All three judges appeared incredulous during the hearing in San Francisco, in which the Trump administration challenged previous legal findings that it is violating a landmark class action settlement by mistreating undocumented immigrant children at U.S. detention facilities.
“You’re really going to stand up and tell us that being able to sleep isn’t a question of safe and sanitary conditions?'” U.S. Circuit Judge Marsha Berzon asked the Justice Department’s Sarah Fabian Tuesday.
U.S. Circuit Judge William Fletcher also questioned the government’s interpretation of the settlement agreement.
“Are you arguing seriously that you do not read the agreement as requiring you to do anything other than what I just described: cold all night long, lights on all night long, sleeping on concrete and you’ve got an aluminum foil blanket?” Fletcher asked Fabian. “I find that inconceivable that the government would say that that is safe and sanitary.”
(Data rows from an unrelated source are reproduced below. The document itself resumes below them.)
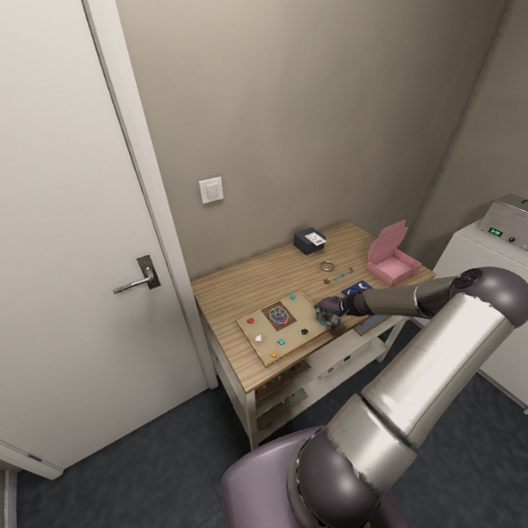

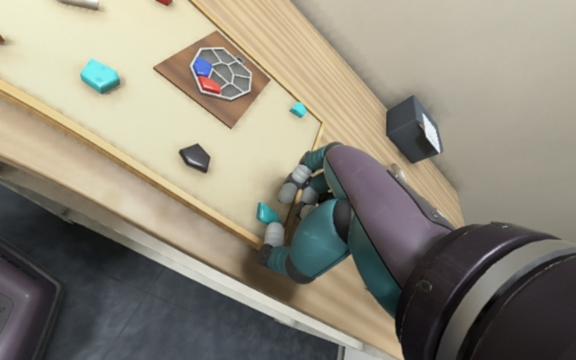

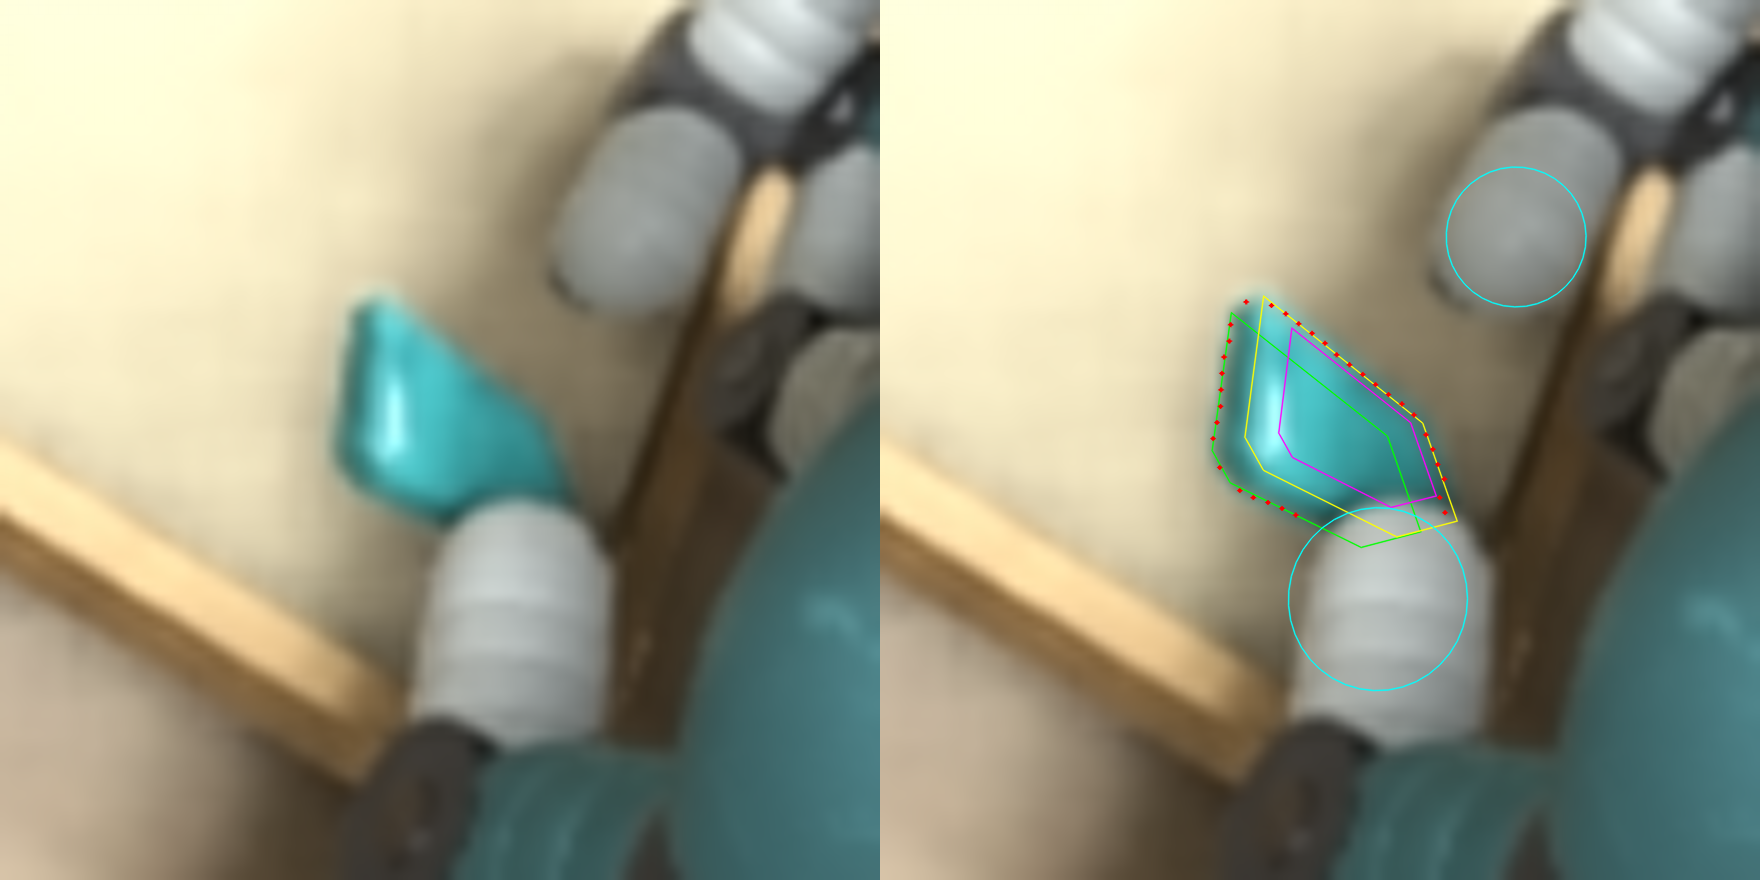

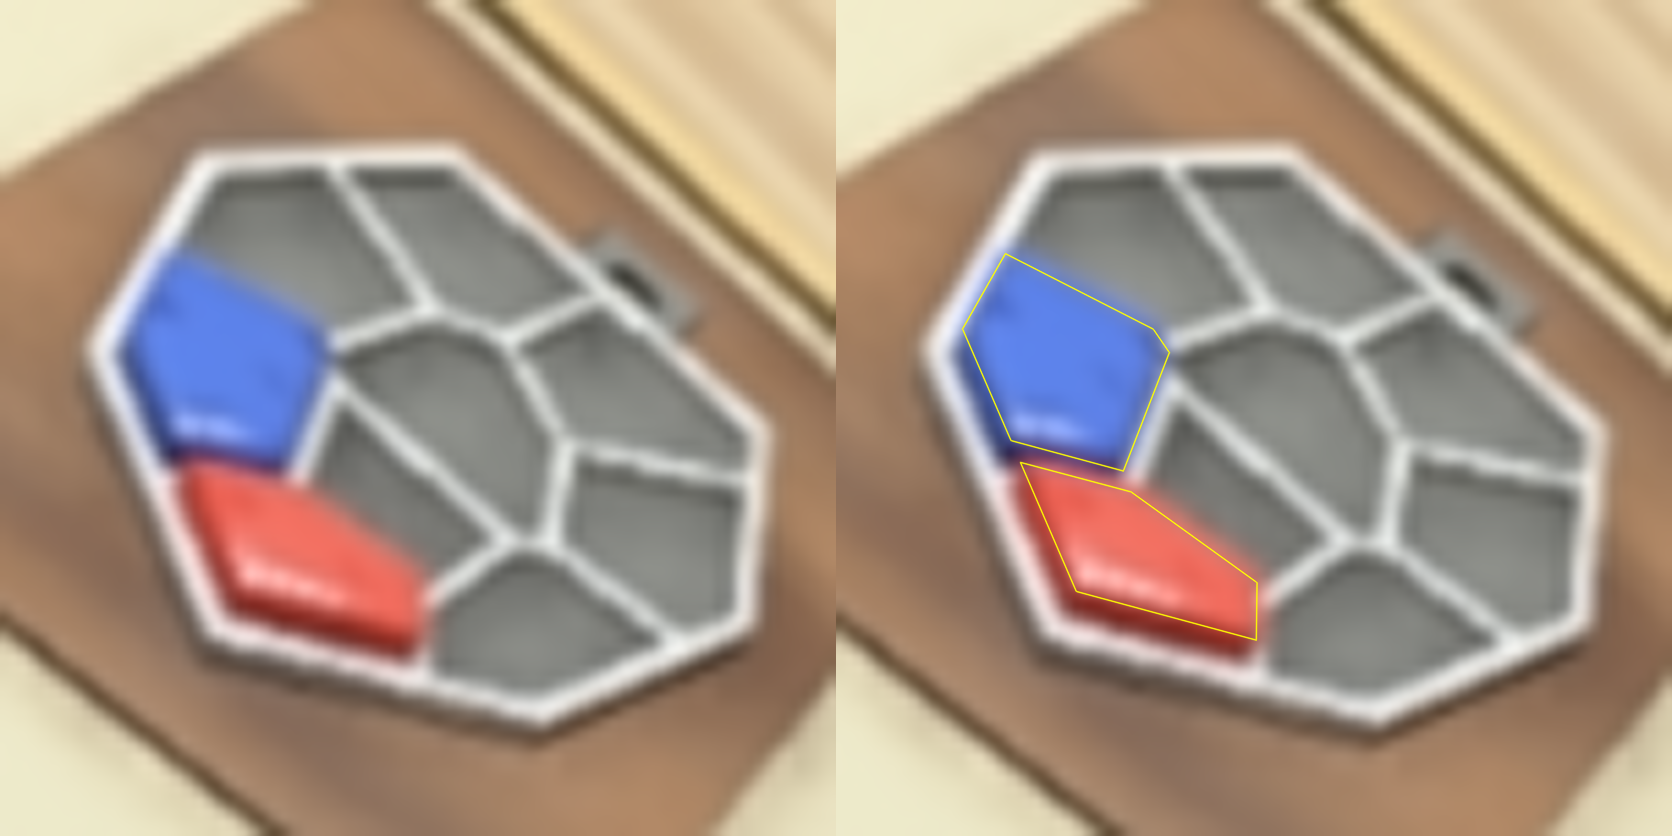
This is the kind of reasoning you get from Trump's Justice Department:
On Tuesday, Fabian asked the Ninth Circuit to reverse Gee’s findings because they added new requirements – such as giving detainees soap and toothbrushes – that were not specifically included in Flores.
“One has to assume it was left that way and not enumerated by the parties because either the parties couldn’t reach agreement on how to enumerate that or it was left to the agencies to determine,” Fabian said.
“Or it was relatively obvious,” Fletcher shot back. “And at least obvious enough so that if you’re putting people into a crowded room to sleep on a concrete floor with an aluminum-foil blanket on top of them that it doesn’t comply with the agreement.”
I'm really starting to think about emigrating. Someplace rational.